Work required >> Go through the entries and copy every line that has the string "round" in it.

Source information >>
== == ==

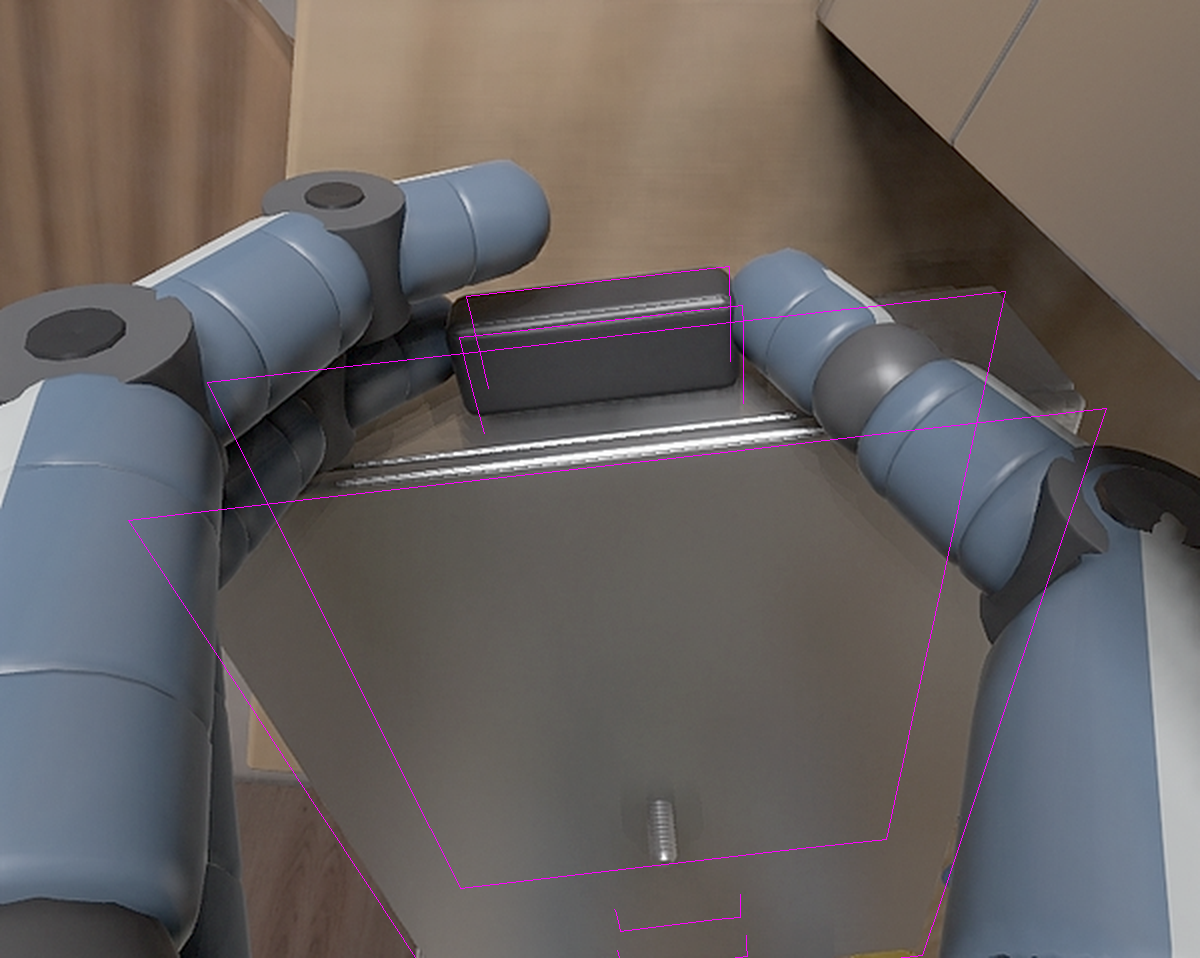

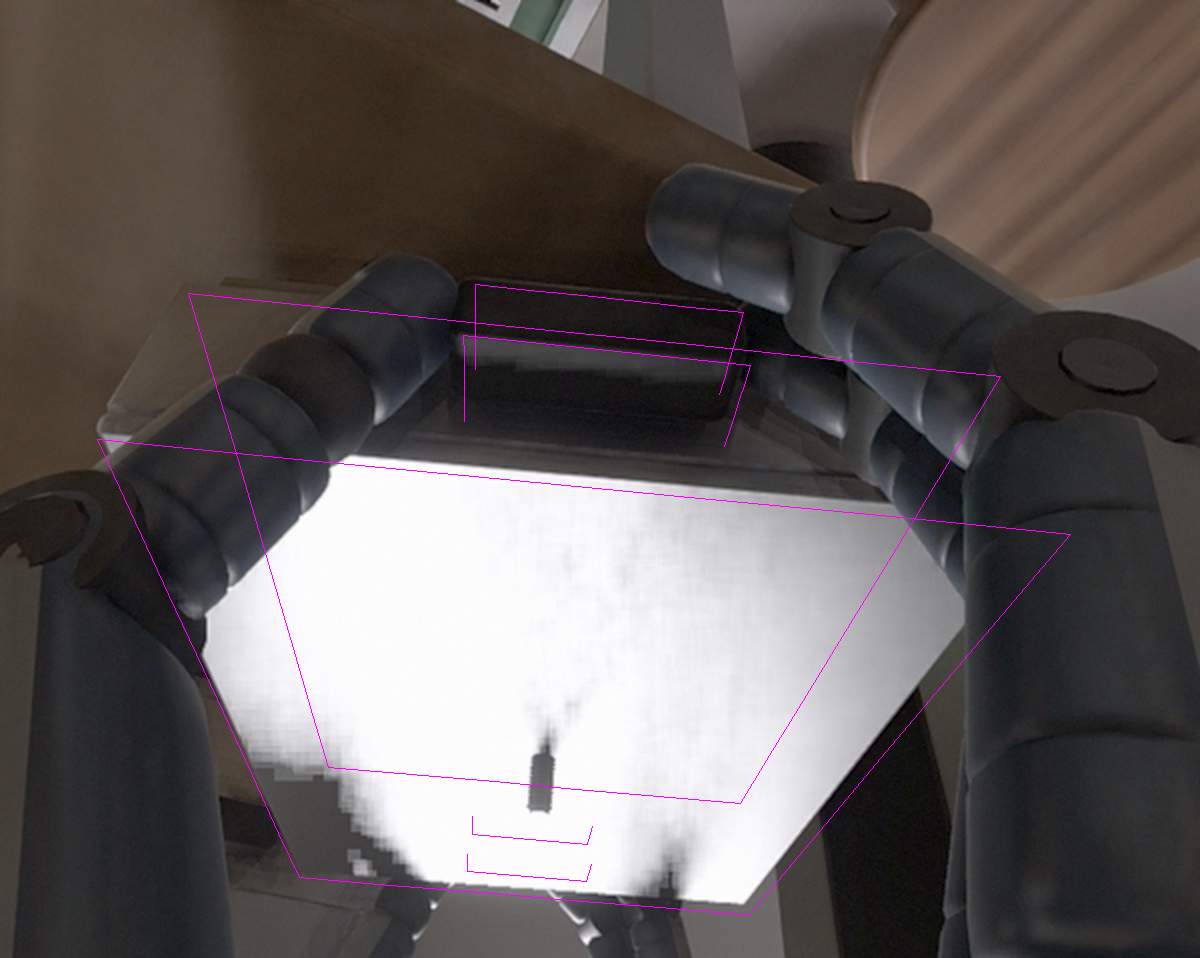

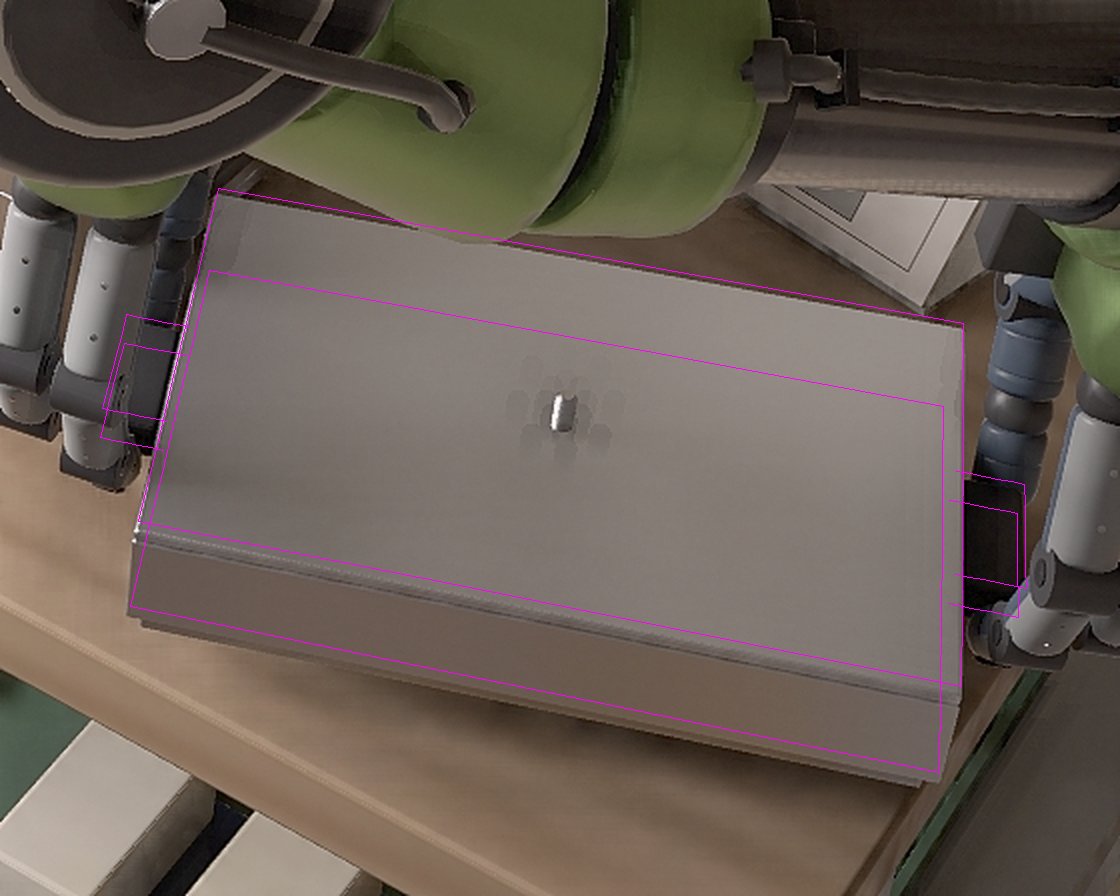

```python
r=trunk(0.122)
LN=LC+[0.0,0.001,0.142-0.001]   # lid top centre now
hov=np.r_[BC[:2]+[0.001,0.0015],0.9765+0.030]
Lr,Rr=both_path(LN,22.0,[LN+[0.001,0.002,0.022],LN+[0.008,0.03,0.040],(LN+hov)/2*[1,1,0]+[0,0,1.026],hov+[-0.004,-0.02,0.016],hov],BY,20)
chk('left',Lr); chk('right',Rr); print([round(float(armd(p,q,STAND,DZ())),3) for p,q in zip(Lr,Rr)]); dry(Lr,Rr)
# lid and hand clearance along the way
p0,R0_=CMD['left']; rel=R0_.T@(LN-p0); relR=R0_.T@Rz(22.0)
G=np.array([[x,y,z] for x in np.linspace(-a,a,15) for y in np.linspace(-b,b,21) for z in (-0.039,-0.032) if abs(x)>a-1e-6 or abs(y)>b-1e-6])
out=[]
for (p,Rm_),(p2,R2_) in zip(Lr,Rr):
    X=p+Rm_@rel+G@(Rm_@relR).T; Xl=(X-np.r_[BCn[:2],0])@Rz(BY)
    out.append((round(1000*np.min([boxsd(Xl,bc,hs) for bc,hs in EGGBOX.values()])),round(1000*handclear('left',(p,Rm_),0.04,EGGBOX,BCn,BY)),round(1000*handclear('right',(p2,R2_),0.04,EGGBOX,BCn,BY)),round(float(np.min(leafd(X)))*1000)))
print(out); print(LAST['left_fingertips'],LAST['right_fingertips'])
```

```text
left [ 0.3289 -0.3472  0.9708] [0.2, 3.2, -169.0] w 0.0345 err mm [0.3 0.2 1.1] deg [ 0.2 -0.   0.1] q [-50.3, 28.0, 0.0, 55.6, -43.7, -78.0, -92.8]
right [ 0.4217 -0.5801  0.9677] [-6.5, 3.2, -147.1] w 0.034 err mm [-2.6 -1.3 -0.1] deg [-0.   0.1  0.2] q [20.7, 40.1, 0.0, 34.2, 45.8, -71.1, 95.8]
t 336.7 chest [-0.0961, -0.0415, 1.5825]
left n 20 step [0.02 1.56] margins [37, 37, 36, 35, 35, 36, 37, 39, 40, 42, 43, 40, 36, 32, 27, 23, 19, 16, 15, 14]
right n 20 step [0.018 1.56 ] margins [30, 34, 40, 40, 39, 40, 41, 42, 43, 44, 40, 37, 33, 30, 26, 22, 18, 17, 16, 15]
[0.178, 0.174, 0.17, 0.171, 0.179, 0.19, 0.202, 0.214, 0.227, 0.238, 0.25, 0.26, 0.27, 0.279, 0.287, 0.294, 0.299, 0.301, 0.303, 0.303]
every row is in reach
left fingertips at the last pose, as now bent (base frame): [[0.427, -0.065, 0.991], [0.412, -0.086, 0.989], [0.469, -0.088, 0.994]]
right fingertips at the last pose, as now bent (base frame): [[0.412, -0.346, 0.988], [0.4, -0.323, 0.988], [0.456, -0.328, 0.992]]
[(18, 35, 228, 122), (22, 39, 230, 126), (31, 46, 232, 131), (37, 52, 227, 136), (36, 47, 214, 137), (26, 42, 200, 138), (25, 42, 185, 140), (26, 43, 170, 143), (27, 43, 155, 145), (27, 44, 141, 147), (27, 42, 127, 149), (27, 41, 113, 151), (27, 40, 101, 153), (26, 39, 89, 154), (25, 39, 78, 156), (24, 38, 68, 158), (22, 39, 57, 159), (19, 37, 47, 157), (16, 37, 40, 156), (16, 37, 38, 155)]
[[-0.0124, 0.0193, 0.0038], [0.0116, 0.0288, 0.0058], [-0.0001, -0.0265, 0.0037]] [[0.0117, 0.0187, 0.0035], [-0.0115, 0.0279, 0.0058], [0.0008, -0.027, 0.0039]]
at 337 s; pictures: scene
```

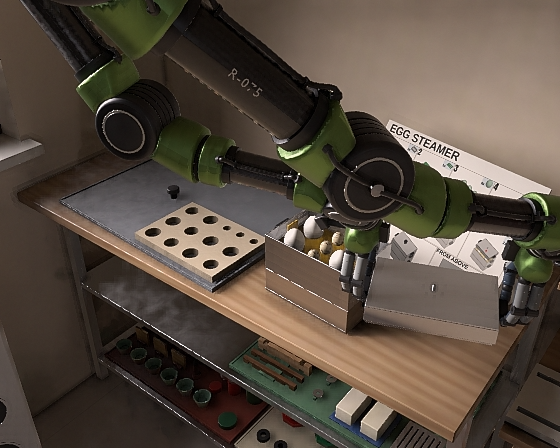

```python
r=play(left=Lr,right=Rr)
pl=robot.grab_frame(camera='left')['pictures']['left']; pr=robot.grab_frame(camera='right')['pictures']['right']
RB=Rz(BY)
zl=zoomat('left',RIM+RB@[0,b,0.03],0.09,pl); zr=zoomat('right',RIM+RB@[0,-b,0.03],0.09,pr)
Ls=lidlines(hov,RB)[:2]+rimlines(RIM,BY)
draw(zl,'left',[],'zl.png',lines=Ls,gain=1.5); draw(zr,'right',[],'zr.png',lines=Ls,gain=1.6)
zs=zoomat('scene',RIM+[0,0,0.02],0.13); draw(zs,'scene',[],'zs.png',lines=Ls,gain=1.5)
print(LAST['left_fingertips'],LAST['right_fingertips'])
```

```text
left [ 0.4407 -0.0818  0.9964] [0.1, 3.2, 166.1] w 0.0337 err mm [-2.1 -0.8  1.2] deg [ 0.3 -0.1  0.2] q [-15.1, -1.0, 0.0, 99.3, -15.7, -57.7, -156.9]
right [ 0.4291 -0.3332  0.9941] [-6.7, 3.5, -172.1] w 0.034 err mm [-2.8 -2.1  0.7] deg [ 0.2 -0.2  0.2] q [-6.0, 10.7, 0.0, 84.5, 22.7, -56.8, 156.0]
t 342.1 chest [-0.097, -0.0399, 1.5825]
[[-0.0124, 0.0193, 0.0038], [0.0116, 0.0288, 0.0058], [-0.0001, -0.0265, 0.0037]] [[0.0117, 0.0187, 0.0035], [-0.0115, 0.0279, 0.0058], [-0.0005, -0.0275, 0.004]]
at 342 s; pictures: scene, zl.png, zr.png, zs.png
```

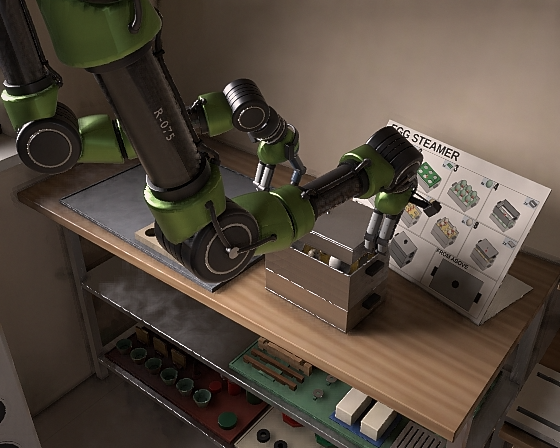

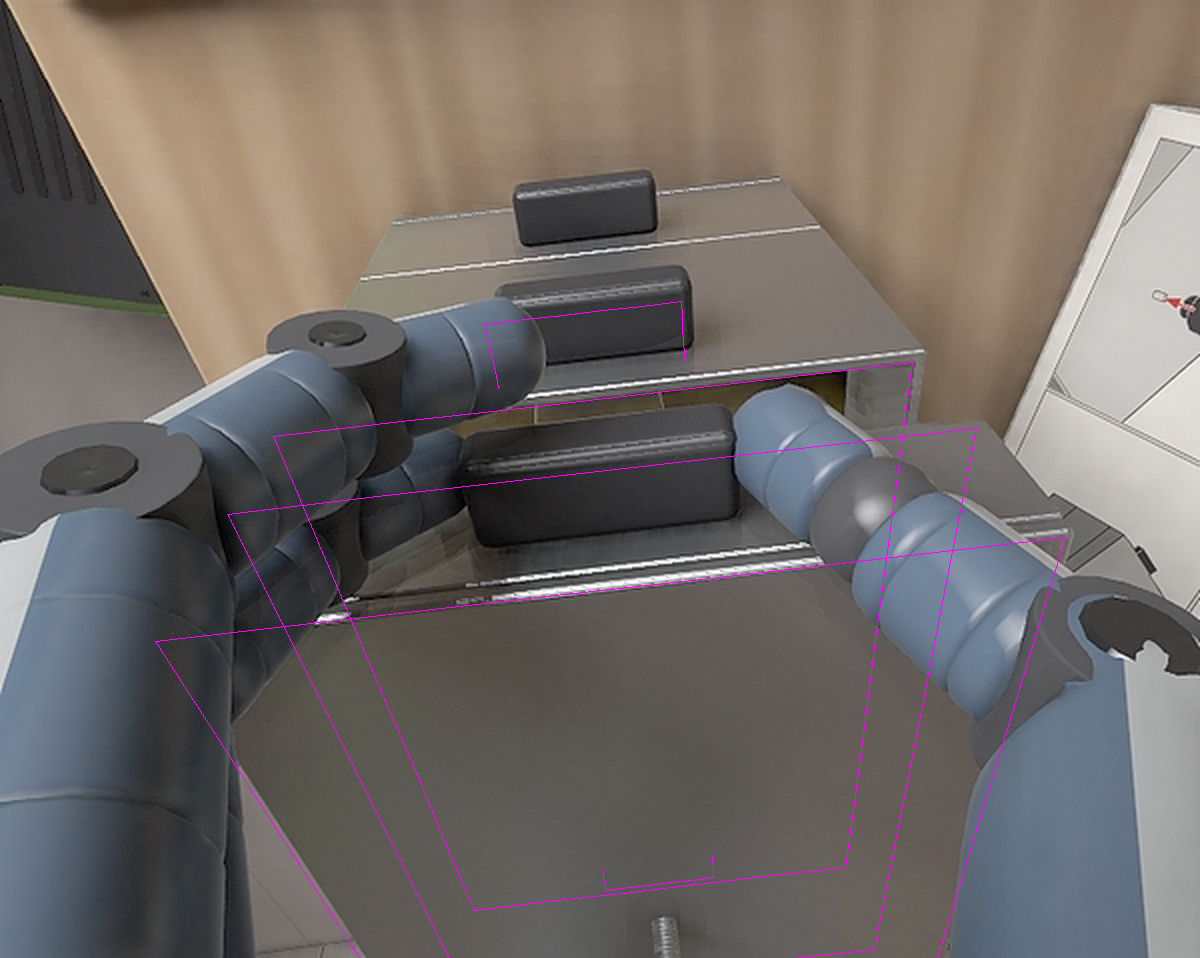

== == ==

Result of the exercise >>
chk('left',Lr); chk('right',Rr); print([round(float(armd(p,q,STAND,DZ())),3) for p,q in zip(Lr,Rr)]); dry(Lr,Rr)
    out.append((round(1000*np.min([boxsd(Xl,bc,hs) for bc,hs in EGGBOX.values()])),round(1000*handclear('left',(p,Rm_),0.04,EGGBOX,BCn,BY)),round(1000*handclear('right',(p2,R2_),0.04,EGGBOX,BCn,BY)),round(float(np.min(leafd(X)))*1000)))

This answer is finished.